Foto : Dr Ir Gusti Hardiansyah MSc, QAM, Dekan Fakultas Kehutanan Universitas Tanjungpura/Sukardi |
Pontianak,PR – Dekan Fakultas Kehutanan Universitas Tanjungpura (Untan) Dr Ir Gusti Hardiansyah MSc, QAM memandang banjir besar yang terjadi di beberapa wilayah Kalimantan Barat merupakan indikator rusaknya Daerah Aliran Sungai (DAS).
“Banjir dan kekeringan adalah indikator rusaknya Daerah Aliran Sungai. Dari kerusakan ini perlu pengelolaan yang terpadu, supaya tidak terjadi banjir dan tidak terjadi kekeringan,” kata Gusti Hardiansyah, Jumat (15/9).
Akademisi Kehutanan yang biasa disapa Deden ini mengatakan, pengelolaan yang dapat dilakukan berupa revegetasi dan rehabilitasi.
“Revegetasi yakni upaya pemulihan tutupan lahan pada ekosistem gambut dan rehabilitasi ini berarti kita menanam kembali di areal-areal DAS yang rusak, bisa di kanan dan kiri sungai, dan bisa di daerah hulu.

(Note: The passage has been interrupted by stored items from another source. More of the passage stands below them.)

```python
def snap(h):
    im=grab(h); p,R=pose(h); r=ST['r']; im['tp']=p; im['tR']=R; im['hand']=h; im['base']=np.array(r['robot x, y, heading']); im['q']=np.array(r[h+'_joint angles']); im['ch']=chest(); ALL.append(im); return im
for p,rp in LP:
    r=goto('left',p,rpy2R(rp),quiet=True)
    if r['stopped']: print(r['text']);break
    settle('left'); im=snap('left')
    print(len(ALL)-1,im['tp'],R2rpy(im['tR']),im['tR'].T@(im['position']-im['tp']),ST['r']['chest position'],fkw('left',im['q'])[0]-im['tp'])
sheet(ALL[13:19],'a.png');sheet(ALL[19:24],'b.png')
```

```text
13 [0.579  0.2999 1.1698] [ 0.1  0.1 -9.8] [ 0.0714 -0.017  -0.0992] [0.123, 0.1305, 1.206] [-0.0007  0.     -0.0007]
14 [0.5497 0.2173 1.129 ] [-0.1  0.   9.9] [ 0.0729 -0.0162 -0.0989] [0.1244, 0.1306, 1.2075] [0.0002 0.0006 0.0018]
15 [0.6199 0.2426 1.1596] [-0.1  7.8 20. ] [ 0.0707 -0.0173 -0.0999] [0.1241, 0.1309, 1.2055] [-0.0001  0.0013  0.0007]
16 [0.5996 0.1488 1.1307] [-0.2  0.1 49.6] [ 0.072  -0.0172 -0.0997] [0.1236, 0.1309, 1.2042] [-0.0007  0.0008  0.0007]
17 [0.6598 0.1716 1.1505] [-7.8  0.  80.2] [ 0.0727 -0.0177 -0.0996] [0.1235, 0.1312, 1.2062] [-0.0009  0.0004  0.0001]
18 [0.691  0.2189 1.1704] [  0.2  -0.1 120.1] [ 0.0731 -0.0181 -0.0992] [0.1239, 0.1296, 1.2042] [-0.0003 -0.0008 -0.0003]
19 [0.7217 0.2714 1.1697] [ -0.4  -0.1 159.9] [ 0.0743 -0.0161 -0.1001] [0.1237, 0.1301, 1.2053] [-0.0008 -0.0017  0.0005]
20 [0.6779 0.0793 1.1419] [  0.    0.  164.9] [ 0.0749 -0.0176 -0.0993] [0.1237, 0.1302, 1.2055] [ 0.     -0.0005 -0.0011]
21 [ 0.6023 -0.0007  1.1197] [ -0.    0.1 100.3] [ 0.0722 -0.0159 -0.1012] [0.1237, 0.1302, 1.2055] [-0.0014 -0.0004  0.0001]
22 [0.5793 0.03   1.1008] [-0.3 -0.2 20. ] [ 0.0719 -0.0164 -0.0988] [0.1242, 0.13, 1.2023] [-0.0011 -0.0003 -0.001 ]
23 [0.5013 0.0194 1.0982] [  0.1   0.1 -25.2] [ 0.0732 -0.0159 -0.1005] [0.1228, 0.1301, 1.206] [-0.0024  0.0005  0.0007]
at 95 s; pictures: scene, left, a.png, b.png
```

DAS seperti bentang alam, konsepnya seperti corong untuk mengalirkan air, corong itu rusak karena fungsi-fungsi tanah, topografi, iklim, vegetasi dan parameter yang menyangkut DAS memang rusak,” katanya.
Gusti Hardiansyah menuturkan, pemerintah saat ini sedang mempersiapkan Peraturan Daerah (Perda) DAS terpadu, kemudian DAS Kapuas masuk ke zona kritis nasional.
“Perda DAS ini digagas pada tahun lalu. Mudah-mudah dengan Perda DAS, bisa mengharmonikan pengelolaan rehabilitasi pelestarian DAS. Di Kalbar ada tiga DAS besar, yakni DAS Kapuas, DAS Sambas, dan DAS Pawan. Das Kapuas termasuk sepuluh diantara DAS kritis nasional yang harus direhabilitasi. Dari 14 juta hektar luas areal Kalbar, 60 persen berada di DAS Kapuas,” tuturnya.
Menurutnya, banjir yang terjadi di Kalbar, disebabkan selain kondisi DAS yang rusak, juga faktor perubahan iklim, perubahan curah hujan dan kondisi hutan di wilayah hulu yang relatif rusak.